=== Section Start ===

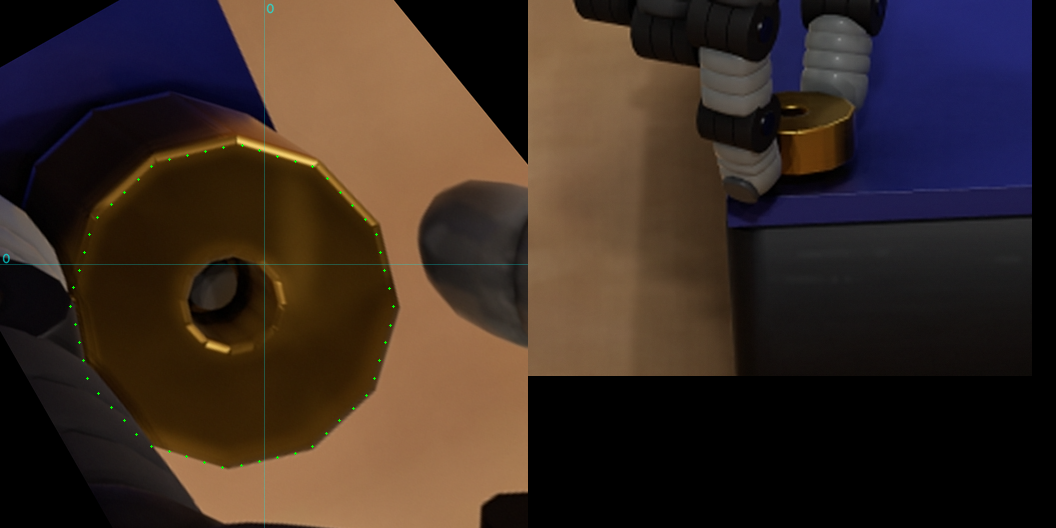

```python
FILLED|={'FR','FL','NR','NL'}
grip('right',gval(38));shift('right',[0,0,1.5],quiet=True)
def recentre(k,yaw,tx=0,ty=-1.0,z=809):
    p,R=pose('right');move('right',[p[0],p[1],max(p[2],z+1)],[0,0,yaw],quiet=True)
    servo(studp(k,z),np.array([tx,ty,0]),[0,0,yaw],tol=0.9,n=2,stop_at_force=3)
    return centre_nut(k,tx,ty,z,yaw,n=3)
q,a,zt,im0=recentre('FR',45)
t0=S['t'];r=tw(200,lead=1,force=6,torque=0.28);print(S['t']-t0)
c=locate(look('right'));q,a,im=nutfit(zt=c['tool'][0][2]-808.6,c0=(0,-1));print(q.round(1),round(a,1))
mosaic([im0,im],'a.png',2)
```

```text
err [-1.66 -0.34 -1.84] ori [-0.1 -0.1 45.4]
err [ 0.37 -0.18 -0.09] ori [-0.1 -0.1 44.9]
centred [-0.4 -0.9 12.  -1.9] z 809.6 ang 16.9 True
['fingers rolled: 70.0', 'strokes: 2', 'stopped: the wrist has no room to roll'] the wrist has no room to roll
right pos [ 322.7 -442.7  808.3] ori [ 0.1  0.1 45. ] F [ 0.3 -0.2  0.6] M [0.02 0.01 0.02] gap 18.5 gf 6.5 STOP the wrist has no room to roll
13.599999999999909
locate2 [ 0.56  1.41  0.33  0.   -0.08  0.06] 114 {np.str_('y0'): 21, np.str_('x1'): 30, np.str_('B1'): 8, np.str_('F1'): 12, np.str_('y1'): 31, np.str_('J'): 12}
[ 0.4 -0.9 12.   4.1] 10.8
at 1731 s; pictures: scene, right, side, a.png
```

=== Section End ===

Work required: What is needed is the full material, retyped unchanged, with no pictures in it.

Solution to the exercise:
```python
FILLED|={'FR','FL','NR','NL'}
grip('right',gval(38));shift('right',[0,0,1.5],quiet=True)
def recentre(k,yaw,tx=0,ty=-1.0,z=809):
    p,R=pose('right');move('right',[p[0],p[1],max(p[2],z+1)],[0,0,yaw],quiet=True)
    servo(studp(k,z),np.array([tx,ty,0]),[0,0,yaw],tol=0.9,n=2,stop_at_force=3)
    return centre_nut(k,tx,ty,z,yaw,n=3)
q,a,zt,im0=recentre('FR',45)
t0=S['t'];r=tw(200,lead=1,force=6,torque=0.28);print(S['t']-t0)
c=locate(look('right'));q,a,im=nutfit(zt=c['tool'][0][2]-808.6,c0=(0,-1));print(q.round(1),round(a,1))
mosaic([im0,im],'a.png',2)
```

```text
err [-1.66 -0.34 -1.84] ori [-0.1 -0.1 45.4]
err [ 0.37 -0.18 -0.09] ori [-0.1 -0.1 44.9]
centred [-0.4 -0.9 12.  -1.9] z 809.6 ang 16.9 True
['fingers rolled: 70.0', 'strokes: 2', 'stopped: the wrist has no room to roll'] the wrist has no room to roll
right pos [ 322.7 -442.7  808.3] ori [ 0.1  0.1 45. ] F [ 0.3 -0.2  0.6] M [0.02 0.01 0.02] gap 18.5 gf 6.5 STOP the wrist has no room to roll
13.599999999999909
locate2 [ 0.56  1.41  0.33  0.   -0.08  0.06] 114 {np.str_('y0'): 21, np.str_('x1'): 30, np.str_('B1'): 8, np.str_('F1'): 12, np.str_('y1'): 31, np.str_('J'): 12}
[ 0.4 -0.9 12.   4.1] 10.8
at 1731 s; pictures: scene, right, side, a.png
```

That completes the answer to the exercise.